Claude "Fiddler" Williams

Missouri Valley Special Collections

Claude "Fiddler" Williams didn't play the instrument for which he became best known until after he had already mastered the guitar, mandolin, banjo, cello, and bass.

Born in Muskogee, Oklahoma, on February 22, 1908, Williams began his musical career 10 years later. In his teens, he heard the great jazz violinist Joe Venuti play and told his mother he wanted to play the violin. By the end of the next day he had received his first violin, and was playing his first song.

In 1925, Williams married his first wife, Mabel. They had one son, Mark, and remained together until her death some 60 years later. After her death he married Blanche Fouse in 1989.
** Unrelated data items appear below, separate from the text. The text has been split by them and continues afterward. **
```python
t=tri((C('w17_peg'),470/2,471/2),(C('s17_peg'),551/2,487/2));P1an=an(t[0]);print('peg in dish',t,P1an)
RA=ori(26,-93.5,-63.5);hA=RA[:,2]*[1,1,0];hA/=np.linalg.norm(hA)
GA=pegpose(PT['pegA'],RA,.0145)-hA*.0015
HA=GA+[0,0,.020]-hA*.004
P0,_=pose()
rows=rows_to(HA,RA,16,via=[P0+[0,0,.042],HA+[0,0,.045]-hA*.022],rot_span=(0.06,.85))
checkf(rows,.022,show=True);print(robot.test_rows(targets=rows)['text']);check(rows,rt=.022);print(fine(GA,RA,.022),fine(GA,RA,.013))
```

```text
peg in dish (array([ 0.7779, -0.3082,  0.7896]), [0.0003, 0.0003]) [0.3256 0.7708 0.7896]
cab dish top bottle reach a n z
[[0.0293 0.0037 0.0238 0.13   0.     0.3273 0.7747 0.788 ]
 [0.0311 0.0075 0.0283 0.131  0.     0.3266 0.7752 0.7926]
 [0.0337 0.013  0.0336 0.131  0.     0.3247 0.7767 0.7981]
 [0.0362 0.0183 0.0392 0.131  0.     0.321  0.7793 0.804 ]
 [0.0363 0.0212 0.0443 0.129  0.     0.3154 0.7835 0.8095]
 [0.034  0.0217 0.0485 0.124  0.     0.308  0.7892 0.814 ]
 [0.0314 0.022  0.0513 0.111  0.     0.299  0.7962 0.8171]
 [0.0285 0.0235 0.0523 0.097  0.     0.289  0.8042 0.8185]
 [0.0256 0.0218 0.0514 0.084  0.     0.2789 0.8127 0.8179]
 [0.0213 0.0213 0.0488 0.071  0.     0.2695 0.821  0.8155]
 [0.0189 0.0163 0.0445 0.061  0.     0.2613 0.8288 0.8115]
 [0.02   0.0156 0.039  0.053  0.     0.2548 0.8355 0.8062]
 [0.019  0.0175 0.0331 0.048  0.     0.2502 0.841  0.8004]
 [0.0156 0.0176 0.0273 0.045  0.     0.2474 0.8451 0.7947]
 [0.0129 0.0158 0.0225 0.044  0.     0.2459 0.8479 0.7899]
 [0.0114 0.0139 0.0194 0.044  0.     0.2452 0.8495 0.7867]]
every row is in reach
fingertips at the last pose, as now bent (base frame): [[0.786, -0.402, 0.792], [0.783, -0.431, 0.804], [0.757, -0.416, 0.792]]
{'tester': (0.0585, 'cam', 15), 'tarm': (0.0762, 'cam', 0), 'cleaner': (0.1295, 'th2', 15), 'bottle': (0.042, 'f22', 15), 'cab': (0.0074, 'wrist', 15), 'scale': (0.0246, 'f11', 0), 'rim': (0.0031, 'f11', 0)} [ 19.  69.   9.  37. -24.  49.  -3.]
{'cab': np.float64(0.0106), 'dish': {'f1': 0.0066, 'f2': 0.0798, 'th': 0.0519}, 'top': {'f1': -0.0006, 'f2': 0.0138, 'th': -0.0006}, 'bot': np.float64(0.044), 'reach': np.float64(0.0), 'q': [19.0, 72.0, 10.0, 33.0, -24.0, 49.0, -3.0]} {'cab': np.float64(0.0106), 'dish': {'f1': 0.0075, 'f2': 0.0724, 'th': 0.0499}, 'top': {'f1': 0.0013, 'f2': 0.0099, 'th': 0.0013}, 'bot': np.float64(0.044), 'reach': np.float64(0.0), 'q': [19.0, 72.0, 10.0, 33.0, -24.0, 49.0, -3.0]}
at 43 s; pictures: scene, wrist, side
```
Williams played with the string band of his brother-in-law, Ben Johnson, averaging $6.00 a night in tips. He moved to Kansas City in 1928 and later said that jazz musicians who made it big "had to earn their Kansas City stamp." Williams joined the Twelve Clouds of Joy and played guitar and violin with them on his first recording. In the jam sessions and battles of the bands of the 18th and Vine district, Fiddler listened to great horn players like Lester Young and Buddy Tate. He worked with jazz greats like Terrence Holder, Andy Kirk, and Mary Lou Williams. In 1930 the Twelve Clouds of Joy played in New York's Roseland Ballroom and Harlem's Savoy.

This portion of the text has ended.